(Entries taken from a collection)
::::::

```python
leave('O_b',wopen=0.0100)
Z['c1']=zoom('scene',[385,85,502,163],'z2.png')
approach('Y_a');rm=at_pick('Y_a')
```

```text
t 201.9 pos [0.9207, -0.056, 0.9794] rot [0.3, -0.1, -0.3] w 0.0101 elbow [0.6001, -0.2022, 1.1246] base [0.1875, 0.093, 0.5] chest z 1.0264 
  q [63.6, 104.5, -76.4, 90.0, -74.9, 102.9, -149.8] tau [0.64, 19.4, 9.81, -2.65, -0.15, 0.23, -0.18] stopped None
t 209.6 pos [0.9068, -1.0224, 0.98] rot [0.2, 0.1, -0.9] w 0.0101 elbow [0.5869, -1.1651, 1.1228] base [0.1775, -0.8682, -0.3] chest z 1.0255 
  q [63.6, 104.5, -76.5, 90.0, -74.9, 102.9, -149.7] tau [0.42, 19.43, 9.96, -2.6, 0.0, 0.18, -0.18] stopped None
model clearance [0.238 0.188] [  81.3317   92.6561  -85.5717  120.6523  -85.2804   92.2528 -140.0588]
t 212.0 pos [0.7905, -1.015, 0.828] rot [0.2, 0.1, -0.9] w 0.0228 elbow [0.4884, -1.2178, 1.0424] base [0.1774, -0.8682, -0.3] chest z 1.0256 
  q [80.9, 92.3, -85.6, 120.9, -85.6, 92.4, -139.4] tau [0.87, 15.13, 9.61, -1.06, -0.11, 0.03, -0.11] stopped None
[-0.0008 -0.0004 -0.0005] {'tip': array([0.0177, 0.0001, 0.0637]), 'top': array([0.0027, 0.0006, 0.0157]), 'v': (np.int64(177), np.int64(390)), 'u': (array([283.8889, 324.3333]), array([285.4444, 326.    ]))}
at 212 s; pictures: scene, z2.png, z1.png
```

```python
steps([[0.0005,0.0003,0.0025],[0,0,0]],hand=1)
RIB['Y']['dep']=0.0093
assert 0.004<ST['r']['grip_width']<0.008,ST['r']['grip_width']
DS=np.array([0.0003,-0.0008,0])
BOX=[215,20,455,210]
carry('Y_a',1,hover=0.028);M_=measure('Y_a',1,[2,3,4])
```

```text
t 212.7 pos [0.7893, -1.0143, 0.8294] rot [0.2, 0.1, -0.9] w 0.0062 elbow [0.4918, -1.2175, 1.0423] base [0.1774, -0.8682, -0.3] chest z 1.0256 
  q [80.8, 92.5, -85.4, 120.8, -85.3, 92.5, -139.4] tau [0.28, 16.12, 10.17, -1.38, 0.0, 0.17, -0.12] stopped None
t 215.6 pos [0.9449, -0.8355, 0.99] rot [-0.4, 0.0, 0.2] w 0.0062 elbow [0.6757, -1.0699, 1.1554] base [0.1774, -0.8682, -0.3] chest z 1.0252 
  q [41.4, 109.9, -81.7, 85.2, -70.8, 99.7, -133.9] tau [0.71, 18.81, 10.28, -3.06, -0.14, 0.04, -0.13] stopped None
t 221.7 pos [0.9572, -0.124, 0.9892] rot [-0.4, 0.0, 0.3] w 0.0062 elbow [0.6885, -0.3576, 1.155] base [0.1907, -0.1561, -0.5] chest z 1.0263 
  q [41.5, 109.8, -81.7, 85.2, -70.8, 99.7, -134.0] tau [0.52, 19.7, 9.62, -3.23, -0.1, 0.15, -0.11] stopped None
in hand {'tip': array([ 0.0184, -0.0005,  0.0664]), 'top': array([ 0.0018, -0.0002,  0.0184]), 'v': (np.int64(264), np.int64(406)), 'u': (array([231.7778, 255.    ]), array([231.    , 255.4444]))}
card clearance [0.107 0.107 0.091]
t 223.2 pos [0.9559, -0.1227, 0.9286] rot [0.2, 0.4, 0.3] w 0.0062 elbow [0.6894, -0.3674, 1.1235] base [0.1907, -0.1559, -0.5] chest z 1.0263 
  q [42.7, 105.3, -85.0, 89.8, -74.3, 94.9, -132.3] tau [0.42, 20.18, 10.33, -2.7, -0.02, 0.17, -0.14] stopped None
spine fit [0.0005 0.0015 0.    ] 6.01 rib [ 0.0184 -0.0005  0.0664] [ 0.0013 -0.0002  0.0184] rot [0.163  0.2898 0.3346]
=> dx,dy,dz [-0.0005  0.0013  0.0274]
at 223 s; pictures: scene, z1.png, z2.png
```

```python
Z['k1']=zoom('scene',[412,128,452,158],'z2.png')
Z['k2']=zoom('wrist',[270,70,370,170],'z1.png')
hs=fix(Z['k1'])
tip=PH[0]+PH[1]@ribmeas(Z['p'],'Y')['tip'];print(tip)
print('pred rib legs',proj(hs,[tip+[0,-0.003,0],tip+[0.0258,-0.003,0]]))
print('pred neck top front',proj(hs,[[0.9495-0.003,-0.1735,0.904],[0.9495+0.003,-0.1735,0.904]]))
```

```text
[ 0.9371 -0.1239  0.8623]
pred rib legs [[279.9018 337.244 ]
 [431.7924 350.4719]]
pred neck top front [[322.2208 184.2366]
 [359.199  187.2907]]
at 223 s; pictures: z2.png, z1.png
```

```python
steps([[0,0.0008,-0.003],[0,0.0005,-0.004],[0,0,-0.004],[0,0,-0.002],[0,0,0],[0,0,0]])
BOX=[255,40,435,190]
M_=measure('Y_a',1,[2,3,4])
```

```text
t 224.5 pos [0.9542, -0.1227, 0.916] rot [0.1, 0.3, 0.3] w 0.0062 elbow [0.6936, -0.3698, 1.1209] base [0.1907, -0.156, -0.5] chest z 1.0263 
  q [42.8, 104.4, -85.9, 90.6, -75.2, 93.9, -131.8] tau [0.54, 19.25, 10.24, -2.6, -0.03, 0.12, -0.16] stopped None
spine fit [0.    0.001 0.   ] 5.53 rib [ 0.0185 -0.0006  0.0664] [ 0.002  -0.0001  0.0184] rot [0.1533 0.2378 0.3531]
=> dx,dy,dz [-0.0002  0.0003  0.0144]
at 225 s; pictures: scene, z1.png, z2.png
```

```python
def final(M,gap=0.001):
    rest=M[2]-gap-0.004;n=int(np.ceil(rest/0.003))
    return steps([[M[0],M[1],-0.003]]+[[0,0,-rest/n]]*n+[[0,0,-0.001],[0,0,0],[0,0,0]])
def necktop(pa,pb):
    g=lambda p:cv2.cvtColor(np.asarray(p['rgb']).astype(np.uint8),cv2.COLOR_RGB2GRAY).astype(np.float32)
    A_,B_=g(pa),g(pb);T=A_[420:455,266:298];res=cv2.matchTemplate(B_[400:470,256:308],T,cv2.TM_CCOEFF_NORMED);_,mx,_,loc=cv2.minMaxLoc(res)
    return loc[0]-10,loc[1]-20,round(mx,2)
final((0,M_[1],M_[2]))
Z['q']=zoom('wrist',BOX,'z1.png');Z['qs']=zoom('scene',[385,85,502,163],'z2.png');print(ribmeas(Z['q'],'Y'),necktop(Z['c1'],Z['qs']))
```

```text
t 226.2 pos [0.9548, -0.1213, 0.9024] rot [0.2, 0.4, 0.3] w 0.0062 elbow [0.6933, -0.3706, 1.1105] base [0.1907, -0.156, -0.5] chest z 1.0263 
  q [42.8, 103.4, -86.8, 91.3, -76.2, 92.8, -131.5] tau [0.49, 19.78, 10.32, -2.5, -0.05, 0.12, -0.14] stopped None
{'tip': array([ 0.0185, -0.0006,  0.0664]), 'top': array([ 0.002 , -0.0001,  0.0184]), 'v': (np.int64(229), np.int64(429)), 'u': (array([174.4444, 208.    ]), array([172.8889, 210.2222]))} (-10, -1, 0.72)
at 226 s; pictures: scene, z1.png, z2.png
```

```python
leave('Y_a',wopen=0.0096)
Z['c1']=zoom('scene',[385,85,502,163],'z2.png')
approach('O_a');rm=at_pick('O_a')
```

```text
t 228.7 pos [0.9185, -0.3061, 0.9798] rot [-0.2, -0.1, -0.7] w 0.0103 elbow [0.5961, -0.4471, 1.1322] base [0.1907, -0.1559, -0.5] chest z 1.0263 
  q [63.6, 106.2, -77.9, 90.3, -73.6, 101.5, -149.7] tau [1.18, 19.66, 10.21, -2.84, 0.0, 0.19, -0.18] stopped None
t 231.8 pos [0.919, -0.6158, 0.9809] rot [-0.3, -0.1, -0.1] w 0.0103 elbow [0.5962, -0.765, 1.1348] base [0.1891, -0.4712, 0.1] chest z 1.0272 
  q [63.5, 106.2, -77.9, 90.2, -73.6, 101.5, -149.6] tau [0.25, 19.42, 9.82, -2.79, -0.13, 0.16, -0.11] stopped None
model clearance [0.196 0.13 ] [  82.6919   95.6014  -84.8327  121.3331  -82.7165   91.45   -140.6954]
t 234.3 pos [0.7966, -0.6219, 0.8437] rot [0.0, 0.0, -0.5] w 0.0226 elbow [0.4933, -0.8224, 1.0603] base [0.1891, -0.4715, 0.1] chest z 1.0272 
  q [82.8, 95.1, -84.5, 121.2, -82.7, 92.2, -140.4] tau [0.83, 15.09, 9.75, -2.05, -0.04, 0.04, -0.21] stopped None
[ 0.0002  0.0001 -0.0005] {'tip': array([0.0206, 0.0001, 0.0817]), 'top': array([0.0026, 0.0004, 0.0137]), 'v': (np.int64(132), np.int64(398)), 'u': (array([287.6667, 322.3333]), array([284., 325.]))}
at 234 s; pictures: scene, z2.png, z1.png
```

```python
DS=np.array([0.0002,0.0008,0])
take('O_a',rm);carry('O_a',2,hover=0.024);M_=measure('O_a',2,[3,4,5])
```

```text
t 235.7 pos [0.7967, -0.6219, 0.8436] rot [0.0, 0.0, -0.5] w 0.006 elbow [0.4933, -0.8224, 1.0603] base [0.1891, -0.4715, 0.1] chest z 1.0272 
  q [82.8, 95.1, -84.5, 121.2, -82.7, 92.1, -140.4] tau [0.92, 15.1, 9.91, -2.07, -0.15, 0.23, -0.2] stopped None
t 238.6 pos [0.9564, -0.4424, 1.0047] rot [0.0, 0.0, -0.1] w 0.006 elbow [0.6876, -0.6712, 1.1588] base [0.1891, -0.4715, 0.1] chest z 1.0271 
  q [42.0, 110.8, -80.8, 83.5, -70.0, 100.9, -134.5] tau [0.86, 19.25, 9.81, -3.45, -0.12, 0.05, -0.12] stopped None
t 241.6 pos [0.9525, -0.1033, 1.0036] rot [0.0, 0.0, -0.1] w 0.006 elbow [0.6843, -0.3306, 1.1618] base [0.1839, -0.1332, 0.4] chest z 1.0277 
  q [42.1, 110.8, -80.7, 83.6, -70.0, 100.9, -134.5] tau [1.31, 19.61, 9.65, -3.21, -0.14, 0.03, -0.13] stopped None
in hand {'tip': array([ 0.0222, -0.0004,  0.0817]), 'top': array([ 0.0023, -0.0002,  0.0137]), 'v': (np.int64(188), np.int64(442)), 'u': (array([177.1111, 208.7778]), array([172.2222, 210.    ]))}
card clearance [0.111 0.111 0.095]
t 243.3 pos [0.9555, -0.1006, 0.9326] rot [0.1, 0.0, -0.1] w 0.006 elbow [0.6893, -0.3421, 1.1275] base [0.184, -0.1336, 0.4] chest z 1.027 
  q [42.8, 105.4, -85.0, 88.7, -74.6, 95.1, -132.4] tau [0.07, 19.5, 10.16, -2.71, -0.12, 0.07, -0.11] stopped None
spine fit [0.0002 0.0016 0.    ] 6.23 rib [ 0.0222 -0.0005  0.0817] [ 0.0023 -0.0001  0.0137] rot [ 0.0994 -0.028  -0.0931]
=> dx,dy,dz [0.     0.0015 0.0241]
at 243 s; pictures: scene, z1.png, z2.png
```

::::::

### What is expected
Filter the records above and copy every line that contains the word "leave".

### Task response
leave('O_b',wopen=0.0100)
leave('Y_a',wopen=0.0096)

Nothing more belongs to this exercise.